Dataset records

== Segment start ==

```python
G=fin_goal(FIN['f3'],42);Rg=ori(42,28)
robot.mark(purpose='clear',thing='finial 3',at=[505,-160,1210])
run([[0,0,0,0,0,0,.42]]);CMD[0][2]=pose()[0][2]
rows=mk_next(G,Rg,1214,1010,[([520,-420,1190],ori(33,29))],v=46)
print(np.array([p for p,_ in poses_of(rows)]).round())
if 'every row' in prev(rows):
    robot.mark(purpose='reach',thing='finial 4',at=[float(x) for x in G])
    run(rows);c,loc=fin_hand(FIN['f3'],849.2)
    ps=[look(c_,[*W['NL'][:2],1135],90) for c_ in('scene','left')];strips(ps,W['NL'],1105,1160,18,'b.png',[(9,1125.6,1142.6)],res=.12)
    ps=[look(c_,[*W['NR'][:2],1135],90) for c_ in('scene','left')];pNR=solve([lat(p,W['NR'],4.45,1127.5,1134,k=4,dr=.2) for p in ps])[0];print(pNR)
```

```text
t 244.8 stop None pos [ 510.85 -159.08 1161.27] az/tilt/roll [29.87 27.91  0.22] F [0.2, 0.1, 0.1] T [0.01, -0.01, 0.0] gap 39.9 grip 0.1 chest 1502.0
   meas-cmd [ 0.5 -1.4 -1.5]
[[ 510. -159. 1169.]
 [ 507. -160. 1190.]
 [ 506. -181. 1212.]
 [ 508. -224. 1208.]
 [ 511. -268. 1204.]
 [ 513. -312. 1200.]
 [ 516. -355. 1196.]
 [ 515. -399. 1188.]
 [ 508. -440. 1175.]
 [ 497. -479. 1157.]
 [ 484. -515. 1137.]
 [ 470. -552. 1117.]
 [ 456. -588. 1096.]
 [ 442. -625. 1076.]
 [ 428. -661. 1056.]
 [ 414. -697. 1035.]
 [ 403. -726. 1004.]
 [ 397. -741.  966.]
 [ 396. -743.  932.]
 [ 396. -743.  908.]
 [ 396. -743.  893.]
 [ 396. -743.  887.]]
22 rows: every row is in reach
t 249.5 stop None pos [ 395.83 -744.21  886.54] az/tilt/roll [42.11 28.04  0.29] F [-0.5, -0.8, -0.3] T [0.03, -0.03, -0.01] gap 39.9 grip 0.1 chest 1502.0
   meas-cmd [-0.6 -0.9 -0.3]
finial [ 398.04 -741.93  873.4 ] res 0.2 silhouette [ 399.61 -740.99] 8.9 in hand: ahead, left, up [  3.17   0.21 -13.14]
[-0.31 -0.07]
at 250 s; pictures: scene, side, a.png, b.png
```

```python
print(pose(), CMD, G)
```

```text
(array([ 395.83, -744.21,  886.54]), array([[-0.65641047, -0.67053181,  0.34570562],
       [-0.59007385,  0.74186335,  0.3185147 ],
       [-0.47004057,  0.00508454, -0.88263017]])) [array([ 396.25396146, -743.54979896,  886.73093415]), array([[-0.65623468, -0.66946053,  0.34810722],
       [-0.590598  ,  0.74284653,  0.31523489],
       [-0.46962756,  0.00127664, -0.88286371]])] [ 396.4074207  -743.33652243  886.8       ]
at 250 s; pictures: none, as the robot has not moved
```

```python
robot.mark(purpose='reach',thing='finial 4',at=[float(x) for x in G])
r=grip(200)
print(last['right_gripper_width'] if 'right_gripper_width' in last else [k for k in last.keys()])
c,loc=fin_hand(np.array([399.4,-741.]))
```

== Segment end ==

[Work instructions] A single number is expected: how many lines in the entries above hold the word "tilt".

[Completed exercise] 2